À 24 ans, Hubert de Givenchy décide de tenter sa chance et de vendre ses créations à différentes boutiques. Il ne conçoit pas de collections, mais imagine des pièces séparées que les femmes pourront s'approprier en les associant selon leurs goûts, créant ainsi elles-mêmes leur silhouette. Ses modèles plaisent tant aux femmes de son entourage que ces dernières l'incitent fortement à imaginer une collection dans les règles de l'art. Les encouragements de la directrice du magazine Elle, Hélène Lazareff, finiront par le convaincre.
Deux ans plus tard, il lance sa ligne de prêt-à-porter de luxe : "Givenchy University". Il est alors le premier à entrer dans ce créneau. Ses collections savent toucher au plus près les femmes, car elles mixent luxe et décontraction, féminité et chic, sans être guindées. La mode Givenchy n'a donc aucun mal à descendre dans la rue, et connaît vite le succès. L'engouement qu'il suscite est international : si Elle plébiscite régulièrement ses looks, en 1953 l'une de ses créations fait la une du magazine américain Life. Le génie d'Hubert de Givenchy est d'être juste une seconde en avance sur son temps : il devance les envies de ses clients et parvient, à coup d'idées innovantes, à les surprendre tout en les séduisant.
Si son travail rencontre déjà le succès, ce n'est rien par rapport à celui que va susciter l'association d'Audrey Hepburn à la marque. En 1953, le couturier et l'actrice se rencontrent sur un malentendu et ne se quitteront plus. Givenchy l'habillera sur tous ses films et peaufinera le style naissant d'Audrey pour en faire une véritable icône. Leurs deux images seront alors éternellement entremêlées. Il dira qu'Audrey et Balenciaga furent les deux personnes qui ont changé sa vie. En effet, le temps où le couturier espagnol ne désirait pas recevoir le jeune provincial est bien révolu : depuis, le hasard les a réunis, et une amitié faite de respect et d'admiration mutuelle les unit.
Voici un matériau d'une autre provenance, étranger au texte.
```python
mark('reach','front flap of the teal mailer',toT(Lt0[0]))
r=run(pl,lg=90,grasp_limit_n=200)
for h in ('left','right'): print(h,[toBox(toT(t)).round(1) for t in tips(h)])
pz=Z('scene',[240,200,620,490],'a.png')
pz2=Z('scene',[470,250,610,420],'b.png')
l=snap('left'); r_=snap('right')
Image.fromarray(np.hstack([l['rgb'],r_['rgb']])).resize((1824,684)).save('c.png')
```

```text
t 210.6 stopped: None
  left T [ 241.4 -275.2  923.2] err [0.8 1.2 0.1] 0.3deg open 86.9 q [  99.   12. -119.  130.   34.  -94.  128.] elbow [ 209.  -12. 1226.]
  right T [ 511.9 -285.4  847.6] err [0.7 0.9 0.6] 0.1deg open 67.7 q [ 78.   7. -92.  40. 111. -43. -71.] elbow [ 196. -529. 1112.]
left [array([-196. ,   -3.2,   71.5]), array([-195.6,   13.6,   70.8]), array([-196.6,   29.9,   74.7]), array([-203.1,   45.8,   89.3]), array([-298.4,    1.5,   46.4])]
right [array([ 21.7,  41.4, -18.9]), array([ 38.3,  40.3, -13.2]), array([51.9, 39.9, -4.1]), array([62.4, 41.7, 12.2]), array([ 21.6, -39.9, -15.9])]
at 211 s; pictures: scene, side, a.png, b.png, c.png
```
Alors que Lanvin et Chanel possèdent leur propre jus, Hubert de Givenchy, qui a toujours jugé que le parfum était le prolongement du style, se lance à son tour dans le domaine. En 1957, il commence modestement dans un appartement prêté par Cristobal Balenciaga. Trois nez sont recrutés, et ont pour mission de mettre au point non pas un, mais deux parfums, de manière à ne pas tout miser sur un seul produit.
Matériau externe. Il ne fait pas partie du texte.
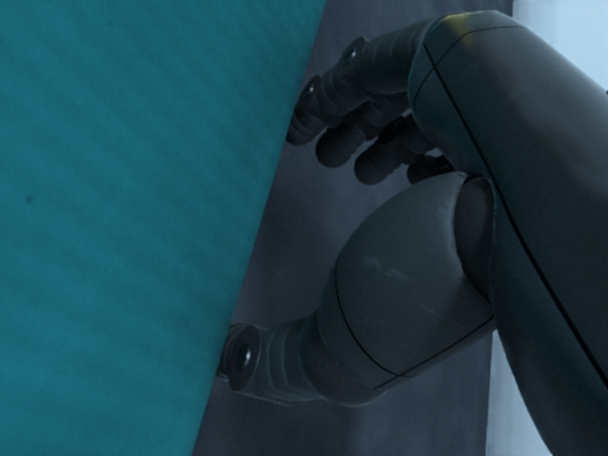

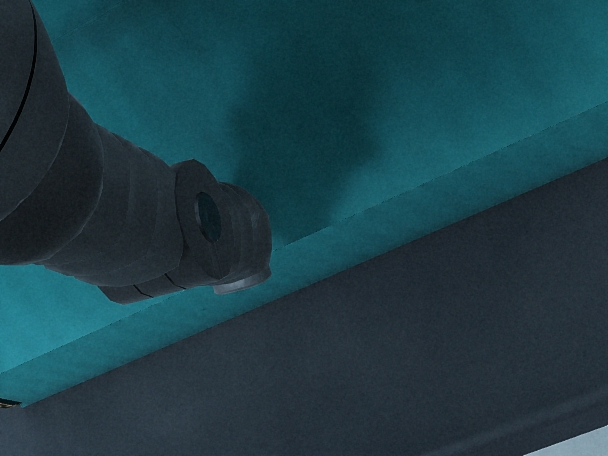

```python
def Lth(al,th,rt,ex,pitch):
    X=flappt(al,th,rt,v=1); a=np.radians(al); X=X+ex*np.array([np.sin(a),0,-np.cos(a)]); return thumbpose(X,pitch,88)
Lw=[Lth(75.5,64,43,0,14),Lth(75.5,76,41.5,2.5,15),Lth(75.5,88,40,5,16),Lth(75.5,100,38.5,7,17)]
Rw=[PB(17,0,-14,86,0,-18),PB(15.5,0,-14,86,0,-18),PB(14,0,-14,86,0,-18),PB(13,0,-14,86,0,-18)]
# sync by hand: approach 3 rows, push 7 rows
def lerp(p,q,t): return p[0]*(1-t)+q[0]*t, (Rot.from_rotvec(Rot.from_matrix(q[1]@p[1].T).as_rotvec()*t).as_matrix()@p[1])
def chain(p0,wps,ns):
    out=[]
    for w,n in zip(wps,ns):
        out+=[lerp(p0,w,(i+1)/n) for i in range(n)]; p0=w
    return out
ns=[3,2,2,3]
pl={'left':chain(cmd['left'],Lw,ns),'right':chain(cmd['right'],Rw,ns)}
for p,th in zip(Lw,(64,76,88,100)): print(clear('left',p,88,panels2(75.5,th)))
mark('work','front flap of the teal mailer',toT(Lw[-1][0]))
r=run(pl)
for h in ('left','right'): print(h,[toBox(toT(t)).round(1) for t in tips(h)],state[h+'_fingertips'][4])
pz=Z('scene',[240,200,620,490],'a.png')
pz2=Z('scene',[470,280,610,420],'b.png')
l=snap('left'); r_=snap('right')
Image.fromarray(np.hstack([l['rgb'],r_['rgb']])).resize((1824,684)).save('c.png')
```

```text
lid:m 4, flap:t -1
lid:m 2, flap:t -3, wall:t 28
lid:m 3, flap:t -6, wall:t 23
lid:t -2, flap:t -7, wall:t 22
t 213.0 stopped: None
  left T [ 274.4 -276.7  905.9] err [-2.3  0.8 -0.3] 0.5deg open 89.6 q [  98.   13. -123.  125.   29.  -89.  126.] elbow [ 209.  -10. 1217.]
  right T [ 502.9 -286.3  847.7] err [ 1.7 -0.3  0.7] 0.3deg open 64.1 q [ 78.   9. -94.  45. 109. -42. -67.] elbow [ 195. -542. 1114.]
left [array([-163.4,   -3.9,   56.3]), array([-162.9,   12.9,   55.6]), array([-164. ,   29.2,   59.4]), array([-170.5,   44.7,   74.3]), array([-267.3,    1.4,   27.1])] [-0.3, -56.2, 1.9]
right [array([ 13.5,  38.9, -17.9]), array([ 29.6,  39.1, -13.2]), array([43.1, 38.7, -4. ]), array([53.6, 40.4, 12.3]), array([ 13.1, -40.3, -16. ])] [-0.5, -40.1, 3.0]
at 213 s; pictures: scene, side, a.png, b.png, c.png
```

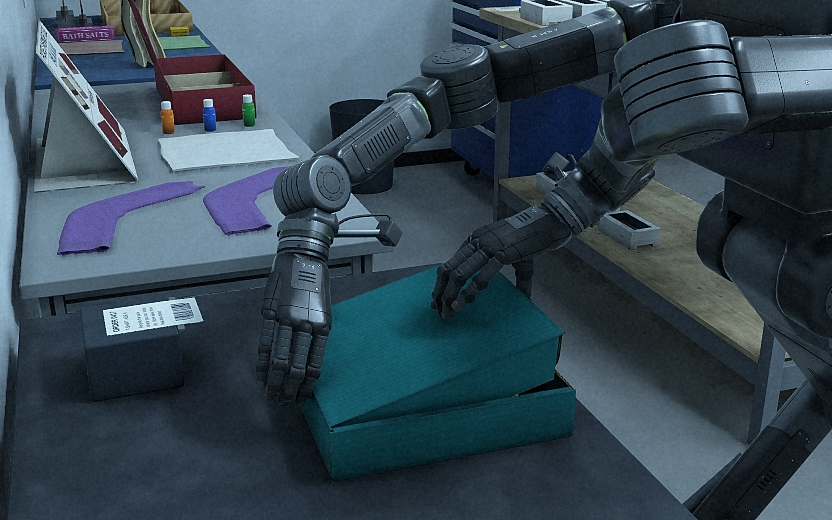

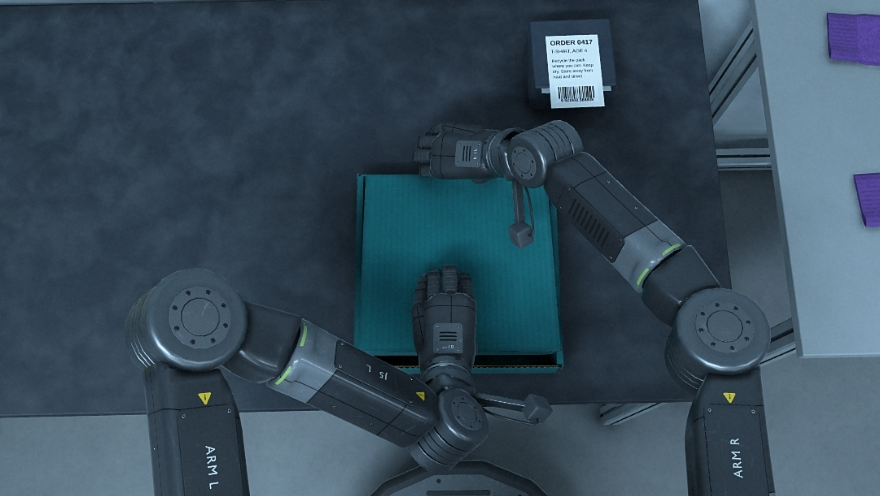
Le premier se nommera "de" en référence à la particule de Givenchy, tandis que le deuxième sera nommé "L'interdit", en référence au sentiment d'envie qui nous saisit lorsque quelque chose nous est interdit… Le second jus est dédié à Audrey Hepburn qui, en acceptant de poser pour la campagne publicitaire, deviendra la première star associée à un parfum. Le choix d'une égérie américaine électrise la clientèle outre-Atlantique, et Givenchy devient leur couturier fétiche, réalisant la quasi-totalité de ses ventes à l'étranger.
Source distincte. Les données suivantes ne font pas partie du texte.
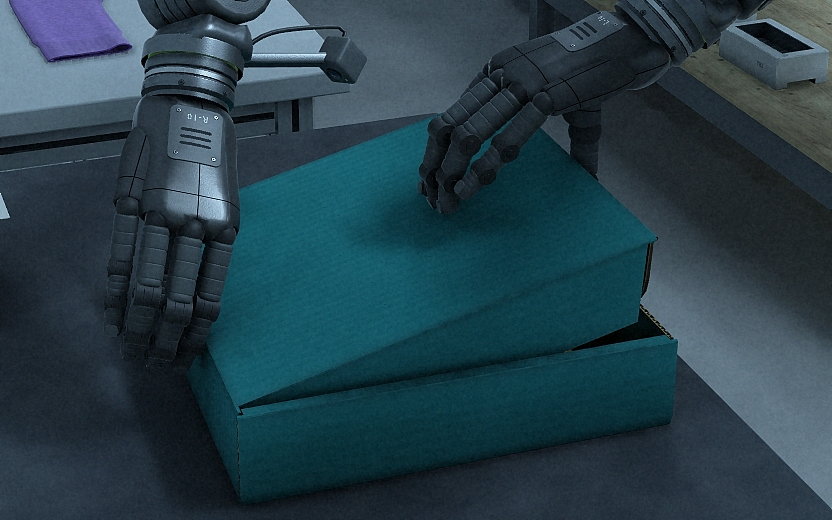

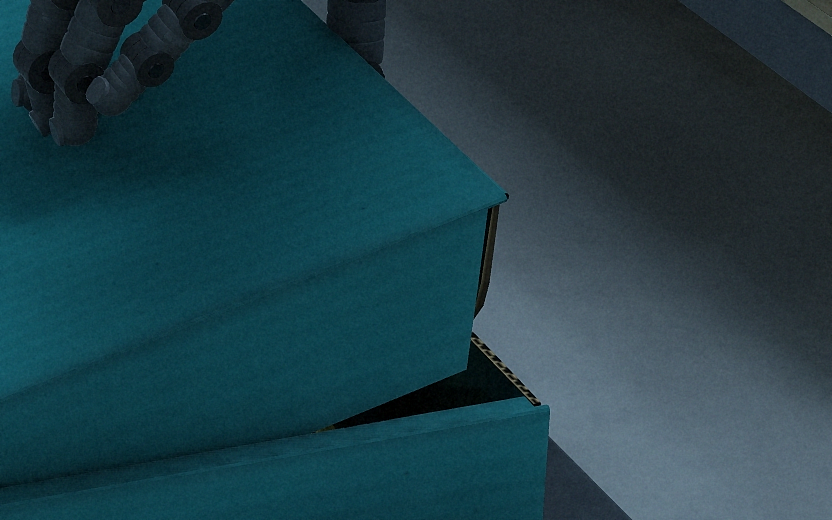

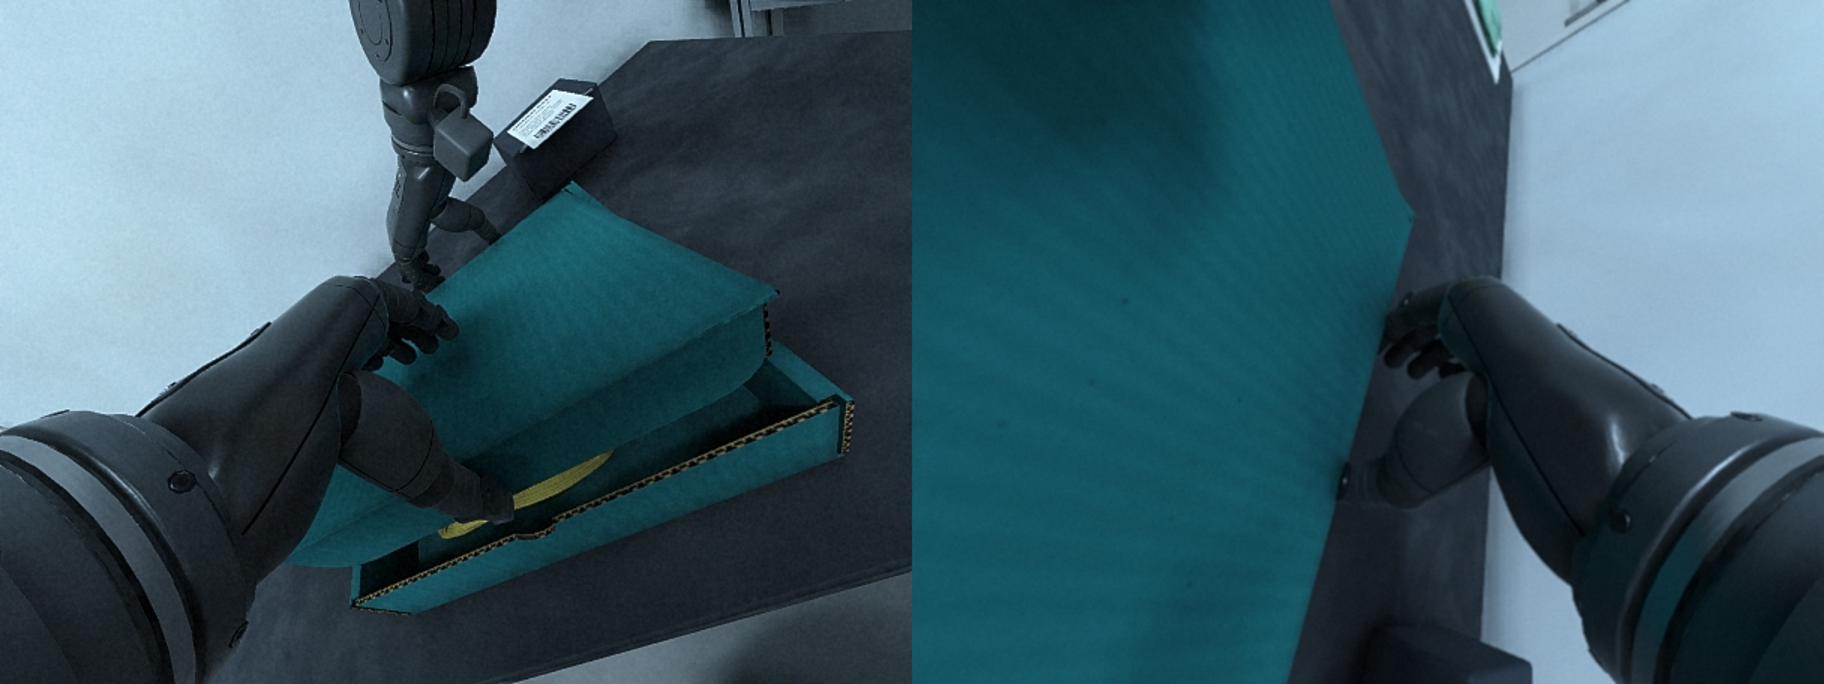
Hubert de Givenchy devient ce que Karl Lagerfeld est à notre époque : un couturier superstar. Il est médiatisé, et par la même occasion immortalisé par les photographies d'Irving Penn et d'Avedon. L'élégance qu'il incarne sera la meilleure publicité qu'il pourra donner à sa ligne homme qu'il lance en 1973 sous l'appellation "Gentleman Givenchy". En 1978, il est récompensé par ses pairs en obtenant le dé d'or. En 1988, alors que la maison Givenchy est membre de la chambre syndicale de la Haute Couture et du Prêt-à-Porter, que les collections du couturier n'ont jamais failli à leur réputation, faite de sensualité, de raffinement et de modernité, Hubert de Givenchy, ainsi que Les Parfums Givenchy, se laissent racheter par LVMH.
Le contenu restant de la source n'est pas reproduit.